Melaia pressed a hand to the back of her head where a dull pain lingered. “They must have hit me with a rock.” She swayed and reached for Livia.

Gerda shook her head. “You’ve led us all into a patch of trouble, young lady.”

Jarrod scooped up Melaia, carried her into the house, and laid her on a low bed in a side room. “You’re just like Dreia,” he muttered. “Impatient. Defiant.”

Melaia raised her head to protest, but her skull throbbed. She dropped back onto the pillow.

“It’s one thing to be determined and steadfast. It’s another to be bullheaded and willful. That’s what got Dreia killed.” Jarrod brushed back long strands of hair that had escaped the thong at the back of his neck. His robe was dusty, his face weary and stern. “Have you ever worked with ramble roses?” he asked.

She wanted to tell Jarrod that she was picking a blossom from the ramble rose on the temple wall when Livia’s son, Sergai, arrived and the hawk attacked. But her head pounded, so she simply said, “In Navia.”
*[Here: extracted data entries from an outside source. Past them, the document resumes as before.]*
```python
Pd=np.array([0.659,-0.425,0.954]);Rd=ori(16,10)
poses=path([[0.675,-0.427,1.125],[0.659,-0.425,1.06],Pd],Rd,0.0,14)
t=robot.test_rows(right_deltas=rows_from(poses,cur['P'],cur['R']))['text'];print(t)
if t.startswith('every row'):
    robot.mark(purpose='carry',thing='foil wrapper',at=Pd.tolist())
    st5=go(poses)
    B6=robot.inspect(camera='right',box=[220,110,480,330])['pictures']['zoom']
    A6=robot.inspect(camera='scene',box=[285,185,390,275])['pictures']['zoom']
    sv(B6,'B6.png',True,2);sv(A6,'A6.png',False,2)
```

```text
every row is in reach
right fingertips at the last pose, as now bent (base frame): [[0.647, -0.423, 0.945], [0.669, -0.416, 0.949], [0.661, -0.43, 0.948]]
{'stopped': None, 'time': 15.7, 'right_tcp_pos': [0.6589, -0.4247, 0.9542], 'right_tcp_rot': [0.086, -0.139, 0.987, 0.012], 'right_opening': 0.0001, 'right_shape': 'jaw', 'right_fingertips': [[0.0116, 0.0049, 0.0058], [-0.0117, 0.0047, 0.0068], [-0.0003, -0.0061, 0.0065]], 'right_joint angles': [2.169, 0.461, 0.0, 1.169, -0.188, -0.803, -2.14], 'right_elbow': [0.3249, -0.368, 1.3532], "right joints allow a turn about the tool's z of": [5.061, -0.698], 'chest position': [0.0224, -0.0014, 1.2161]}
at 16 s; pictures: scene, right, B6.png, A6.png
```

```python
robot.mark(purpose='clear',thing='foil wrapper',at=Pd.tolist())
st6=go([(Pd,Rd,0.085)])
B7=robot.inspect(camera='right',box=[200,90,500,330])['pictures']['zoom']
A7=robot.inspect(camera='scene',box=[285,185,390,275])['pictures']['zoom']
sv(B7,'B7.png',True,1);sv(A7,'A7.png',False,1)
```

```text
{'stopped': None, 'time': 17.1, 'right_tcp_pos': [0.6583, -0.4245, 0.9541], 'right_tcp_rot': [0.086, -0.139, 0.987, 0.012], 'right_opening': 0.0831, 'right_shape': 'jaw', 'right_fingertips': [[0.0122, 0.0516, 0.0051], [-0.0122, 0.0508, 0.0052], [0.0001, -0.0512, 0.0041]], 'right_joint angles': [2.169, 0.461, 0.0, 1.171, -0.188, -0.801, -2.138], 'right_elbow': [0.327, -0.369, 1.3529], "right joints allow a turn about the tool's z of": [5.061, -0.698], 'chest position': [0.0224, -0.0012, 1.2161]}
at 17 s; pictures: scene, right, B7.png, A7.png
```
“Then you know that the ramble-rose vine overruns all other plants and chokes them out if it’s not trained to a wall or trellis,” said Jarrod. “Your destiny is beginning to bloom, Melaia, but you’ve got to train your will. If you let it go wild, it will overrun you and everyone around you.”

“I’ll never be free of Dreia’s task, will I?”

“Free of your destiny?” Jarrod shook his head as if she were crazed. “Why would you want to be free of your destiny? Nothing else will satisfy. As for freedom, that’s a matter of the heart. Pursue your destiny, and you’ll find your freedom along the way.”

Melaia thought Jarrod sounded a lot like the proverbs in Dreia’s bewildering book. But it occurred to her that, like Livia, she could hear truth in his
voice. It was Jarrod’s voice, to be sure, but it gave her hope that she would someday be able to discern truth in Trevin’s voice as well.

She wanted to assure Jarrod that she had heard him, but her head hurt so much, all she did was groan.

Jarrod trudged out, rubbing his forehead, and Gerda bustled in. Melaia winced as Gerda gently lifted her head and pressed a warm spice-scented poultice in place.

“Where’s Livia?” Melaia whispered.

“Resting.” Gerda drew a blanket over her, then tiptoed out of the room.

Melaia’s wound pulsed painfully with the pressure of the poultice. She thought about her destiny as Dreia’s daughter. Restore the Tree. Simple enough to remember, but how would it be accomplished? And who would be part of that destiny?

A tingling sensation spread through Melaia’s scalp, and the pain began to ease. She blinked sleepily at a beam that crossed the ceiling. A painted spring green vine curled along it. Here and there it blossomed with red ramble roses.